Intanto però vanno segnalate alcune importanti
novità sul piano filologico e documentario: il ritrovamento del manoscritto dell’epitalamio, cioè canto nuziale, scritto da Gabriele Rossetti
in occasione delle nozze della Regina
Vittoria con Alberto di Sassonia. Il manoscritto, su foglio recto e verso,
20x25, ora in possesso del Centro Europeo di Studi Rossettiani, proviene dal
collezionismo fiorentino e costituisce un reperto di grande valore, se non
altro perché, alla luce delle ricerche finora effettuate, era stato segnalato
dal biografo inglese E.R. Vincent nel 1936 figurare tra gli autografi della
Biblioteca per la Storia del Risorgimento del Vittoriano di Roma. Un testo che
documenta poeticamente nel 1840 (data delle nozze dei due regnanti) l’evento di
cronaca ‘rosa’ più importante di allora, in cui Gabriele Rossetti plaude alla
figura della Regina nota per aver improntato di sé un’intera epoca(63 anni di
Regno) non a caso detta «vittoriana», la più ricca sul piano della cultura
inglese. Rossetti, già avanti negli anni e professore al Kings College, rende
dunque omaggio a quella sovrana che le permette di vivere nella gloriosa
Inghilterra una vita tranquilla, circondato dall’affetto dei suoi figli. Il
poeta si esprime con il suo linguaggio d’occasione e, tra Venere e Giunone e
altre citazioni mitologiche, esprime il suo affetto e la sua commossa partecipazione all’evento: Per
Alberto e per Vittoria, / Sacri oggetti al nostro cor, / Cantiam l’inno della
gloria, / Cantiam l’inno dell’amor. L’auspicio di Rossetti fu ripagato,
visto che la «nonna d’Europa» - come veniva detta la sovrana - diede alla luce
nove figli e, di conseguenza, quarantadue nipoti, imparentati con mezza Europa.

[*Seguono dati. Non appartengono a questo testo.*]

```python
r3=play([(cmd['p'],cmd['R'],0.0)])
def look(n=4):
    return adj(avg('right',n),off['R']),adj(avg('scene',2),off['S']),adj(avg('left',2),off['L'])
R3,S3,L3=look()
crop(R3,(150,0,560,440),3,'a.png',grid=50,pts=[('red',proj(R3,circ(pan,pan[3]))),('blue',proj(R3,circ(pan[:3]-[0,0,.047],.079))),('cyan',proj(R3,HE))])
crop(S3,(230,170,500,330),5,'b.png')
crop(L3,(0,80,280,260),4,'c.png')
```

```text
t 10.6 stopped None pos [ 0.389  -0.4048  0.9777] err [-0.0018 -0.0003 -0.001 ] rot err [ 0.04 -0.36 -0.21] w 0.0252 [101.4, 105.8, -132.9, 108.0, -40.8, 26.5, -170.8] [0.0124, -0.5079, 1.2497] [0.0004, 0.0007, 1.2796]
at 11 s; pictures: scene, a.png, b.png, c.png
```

C’è inoltre da segnalare la
scoperta di un ritratto inedito di Gabriele Rossetti proveniente dalla
collezione di Samuel Bancroft, il celebre collezionista di cose rossettiane (nel
suo archivio si contano lettere di Dante Gabriel, di Christina, di William
Michael e altri cimeli). L’immagine, stampata su una carta da visita dei fratelli
Alinari, ci riconsegna un Rossetti
giovane del 1822, «con folta capigliatura corvina e in abito elegante»,
come si legge in un recente studio di
Mirko Menna, Storia di un ritratto inedito di Gabriele Rossetti, pubblicato
in volume miscellaneo da Carabba a ottobre 2018 . Sul retro si legge la scritta
«with Seymour Kirkup’s best regards», ossia «con i migliori auguri di…». Ma chi
era costui? Il barone Kirkup era tra i più affezionati sodali di Rossetti,
anche per le sue competenze esoteriche e misteriosofiche; era colui che partecipò con un gruppo di storici
dell’arte al rinvenimento sulla parete del Bargello a Firenze, di uno dei
ritratti più fedeli di Dante dipinto da Giotto o dalla sua scuola tra il 1336 e
il 1337. Era il 1840 e lo stravagante
Kirkup, corrompendo un custode, si fa rinchiudere nel Bargello per copiare il
ritratto del Dante giottesco, l’unico a non avere il naso aquilino ma «dolce».
Sarà l’unica testimonianza di quel ritratto, prima dello sciagurato restauro
ordinato dal Granduca di Toscana. La copia del ritratto fu inviata a Gabriele
Rossetti, il che spiega perché il Dante di Dante Gabriel ha il naso «dolce».
Su questo episodio si
incentra il libro Il naso di Dante di Pier Luigi Vercesi (Neri Pozza, 2018) che dall’autore
sarà presentato a Vasto a fine febbraio, durante una Giornata di studio
dedicata ai recenti documenti acquisiti dal Centro Rossetti. Il volume, recensito
da Alessandro Cianci (qui in allegato), sta trovando pieno riscontro tra
studiosi e appassionati del filone del Dante esoterico. In quella circostanza,
peraltro, sarà dato conto anche del programma dei «Giovedi Rossettiani 2019»,
che anche quest’anno si annuncia pieno di sorprese.